The strange thing about returning to any place that was once home is that it's generally about as you left it...yet you no longer occupy the same role there. You don't have a place to call your own, nor a routine to claim - but rather, you piece together an itinerary for yourself out of familiar elements in hopes of reliving a glimpse of your past, but inevitably probably falling a bit short. The one day I made it to Black River for brunch, the coffee they gave me was bitter and lukewarm, and the sausage overcooked and hard as a rock. Go figure. The new coffeeshop, Slow Train, is awesome, but aptly named; it took nearly 15 minutes for them to handle a line of four people wanting espresso drinks. The day I ran at French Creek, it was hot as hell, with 90% humidity and mosquitoes everywhere, so it hardly felt like this blissful running spot I remembered it as...and I realize that Seattle's taught me to love running hills, of which, of course, Ohio has none.

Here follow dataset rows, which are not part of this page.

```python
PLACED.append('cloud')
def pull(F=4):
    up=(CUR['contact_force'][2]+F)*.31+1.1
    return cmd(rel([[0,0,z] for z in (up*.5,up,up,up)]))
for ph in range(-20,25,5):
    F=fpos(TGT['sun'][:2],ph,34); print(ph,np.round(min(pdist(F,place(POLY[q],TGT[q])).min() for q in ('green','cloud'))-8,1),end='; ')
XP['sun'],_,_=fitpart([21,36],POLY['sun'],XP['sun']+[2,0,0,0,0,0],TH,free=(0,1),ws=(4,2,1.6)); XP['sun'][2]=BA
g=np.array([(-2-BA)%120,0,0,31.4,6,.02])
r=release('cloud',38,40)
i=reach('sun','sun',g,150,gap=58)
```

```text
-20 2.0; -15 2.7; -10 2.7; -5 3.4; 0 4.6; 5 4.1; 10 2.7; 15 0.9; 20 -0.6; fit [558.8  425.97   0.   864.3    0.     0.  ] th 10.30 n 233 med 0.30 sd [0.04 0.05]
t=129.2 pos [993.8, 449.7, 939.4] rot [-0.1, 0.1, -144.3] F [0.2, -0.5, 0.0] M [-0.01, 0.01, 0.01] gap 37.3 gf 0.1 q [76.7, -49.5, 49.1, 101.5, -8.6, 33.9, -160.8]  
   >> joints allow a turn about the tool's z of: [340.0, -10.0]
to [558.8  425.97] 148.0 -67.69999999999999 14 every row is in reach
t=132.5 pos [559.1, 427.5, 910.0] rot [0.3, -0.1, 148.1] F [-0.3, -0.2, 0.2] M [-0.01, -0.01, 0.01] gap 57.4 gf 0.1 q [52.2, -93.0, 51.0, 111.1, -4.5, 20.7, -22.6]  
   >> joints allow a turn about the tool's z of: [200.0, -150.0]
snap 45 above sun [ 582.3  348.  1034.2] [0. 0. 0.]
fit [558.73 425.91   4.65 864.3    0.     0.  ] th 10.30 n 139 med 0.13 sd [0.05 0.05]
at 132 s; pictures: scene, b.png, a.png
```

But I suppose that the big guy in the sky is just looking out for me: if, this time around, Ohio felt like the cozy blanket it once did, it would have been hard to leave. And it wasn't. I felt I got what I needed out of it - seeing the important people, being nudged to reconnect with my biggest, original passion in this life (i.e. writing), having the time to breathe for what felt like the first time in months - and it's clear to me that since returning to Seattle, I've been in a much better, calmer, Zen-like state of mind than I have been in awhile. I was definitely in need of a vacation - but, I'm also happy to be back in my new home, where things are familiar and cozy and full of friends, decent coffee, spectacular baristas, hills aplenty, and fresh, cool mountain air.


I love checking out the patchwork farms from the plane window as much as the next person, but mountain peaks are cool, too.


Sigh. Isn't she lovely? I'm still in the honeymoon phase.